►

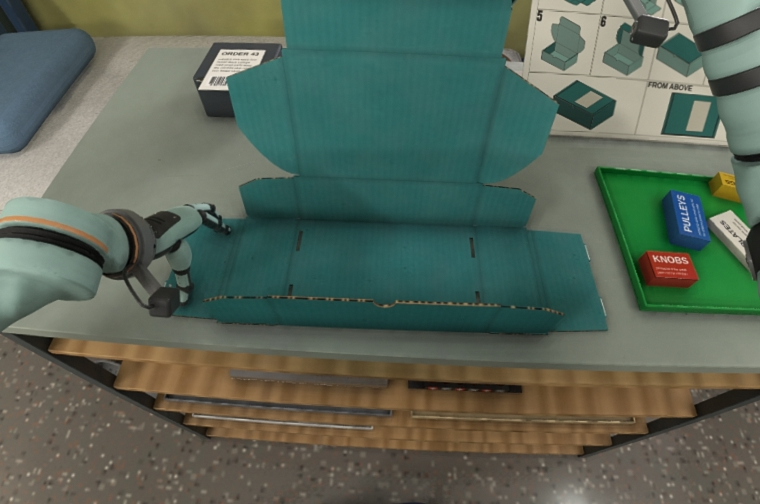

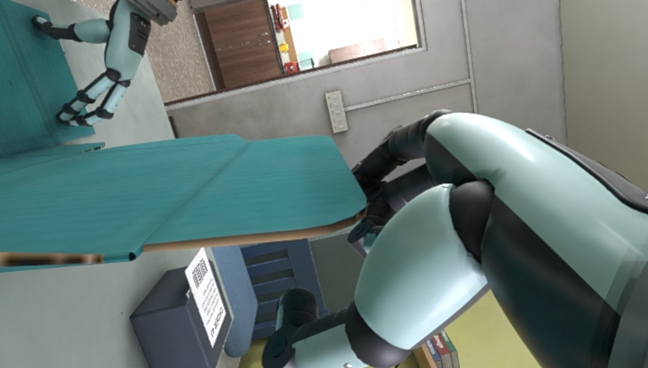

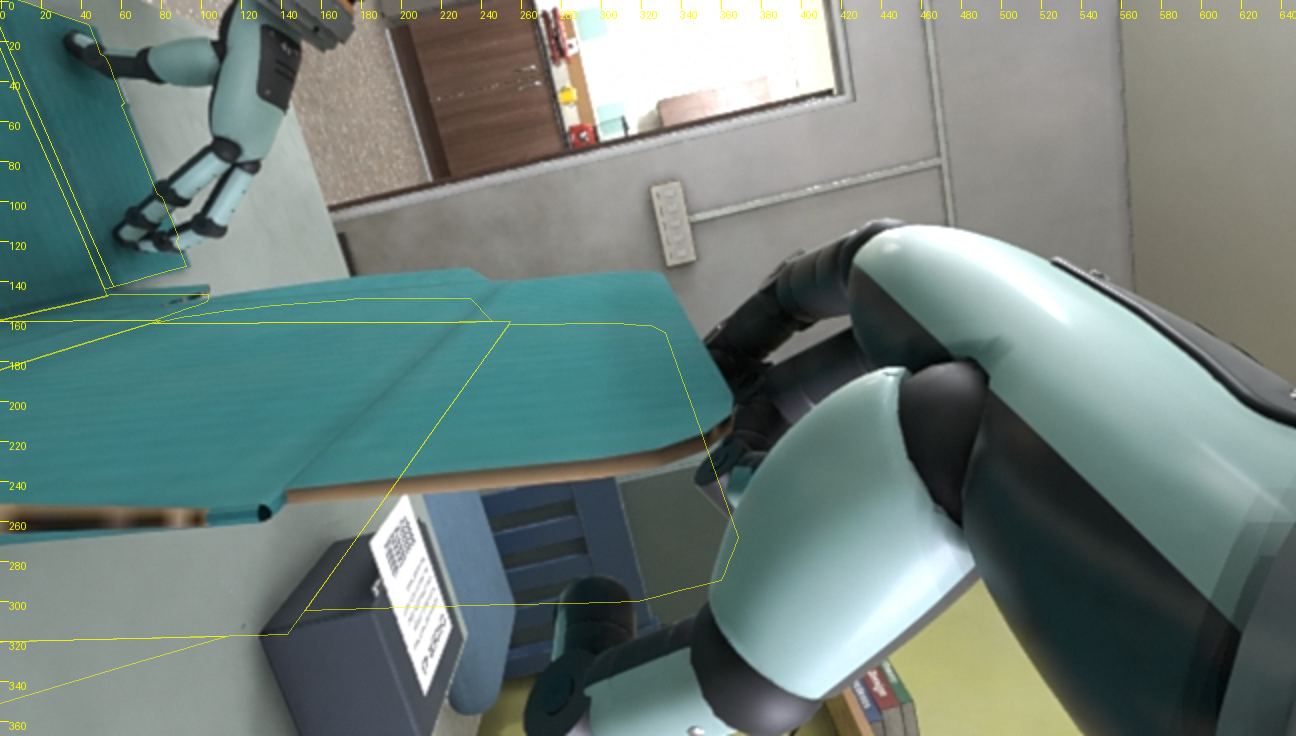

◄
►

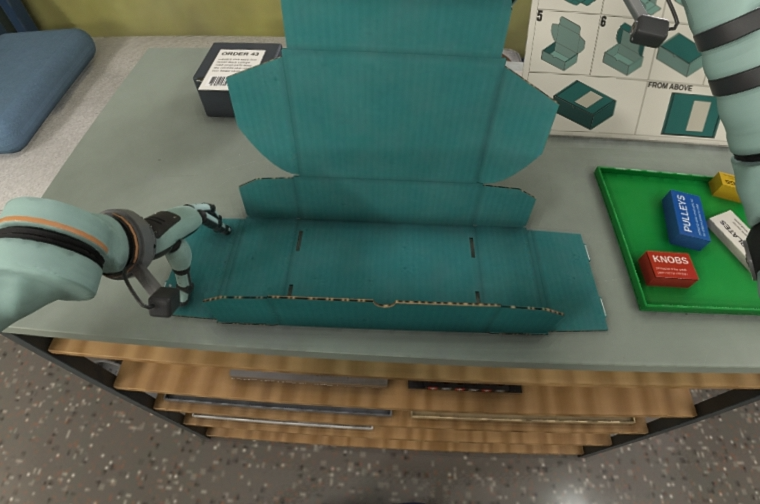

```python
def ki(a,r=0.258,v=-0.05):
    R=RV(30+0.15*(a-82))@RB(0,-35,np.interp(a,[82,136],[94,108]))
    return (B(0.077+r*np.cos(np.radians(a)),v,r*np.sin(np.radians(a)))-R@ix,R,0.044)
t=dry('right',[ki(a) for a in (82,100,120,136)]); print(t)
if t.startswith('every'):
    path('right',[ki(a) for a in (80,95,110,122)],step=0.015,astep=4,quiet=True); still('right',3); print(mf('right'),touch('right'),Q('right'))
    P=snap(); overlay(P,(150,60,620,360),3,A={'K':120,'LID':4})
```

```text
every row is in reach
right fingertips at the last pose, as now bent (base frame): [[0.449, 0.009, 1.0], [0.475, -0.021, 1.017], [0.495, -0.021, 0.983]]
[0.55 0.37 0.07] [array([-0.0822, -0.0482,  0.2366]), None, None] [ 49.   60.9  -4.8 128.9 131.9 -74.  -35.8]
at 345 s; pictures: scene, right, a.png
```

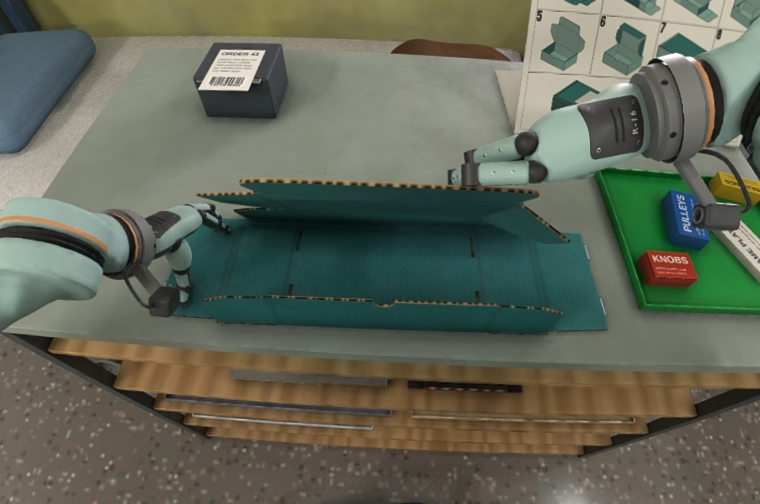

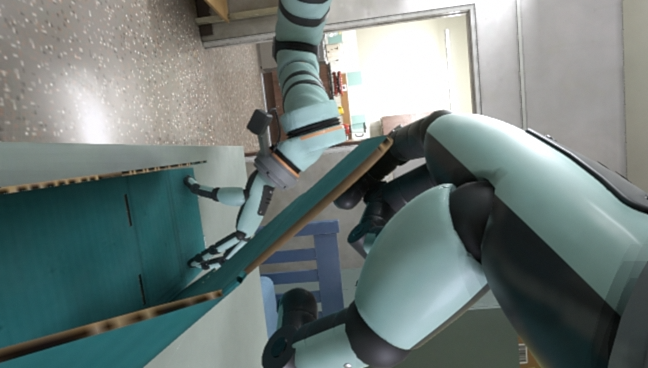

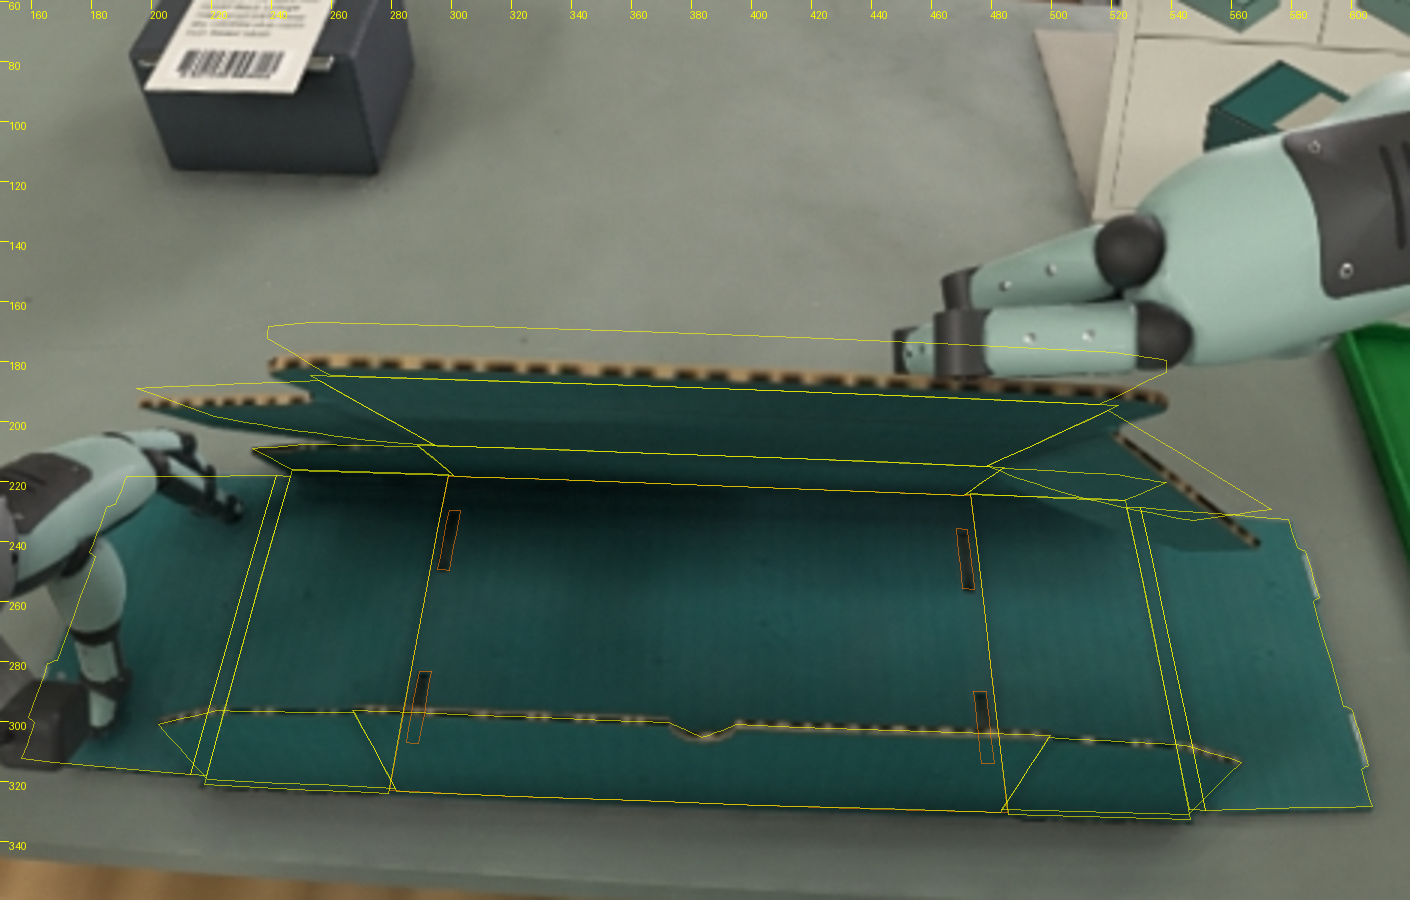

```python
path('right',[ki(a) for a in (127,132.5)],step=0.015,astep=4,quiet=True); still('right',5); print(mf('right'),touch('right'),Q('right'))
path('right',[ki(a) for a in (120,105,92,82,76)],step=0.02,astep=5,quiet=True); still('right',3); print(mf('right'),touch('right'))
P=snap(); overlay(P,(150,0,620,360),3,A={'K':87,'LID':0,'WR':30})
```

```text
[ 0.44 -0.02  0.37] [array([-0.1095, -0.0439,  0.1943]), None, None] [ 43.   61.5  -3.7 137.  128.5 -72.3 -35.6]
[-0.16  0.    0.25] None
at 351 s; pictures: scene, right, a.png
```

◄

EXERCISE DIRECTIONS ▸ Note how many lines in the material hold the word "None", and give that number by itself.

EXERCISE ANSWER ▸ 3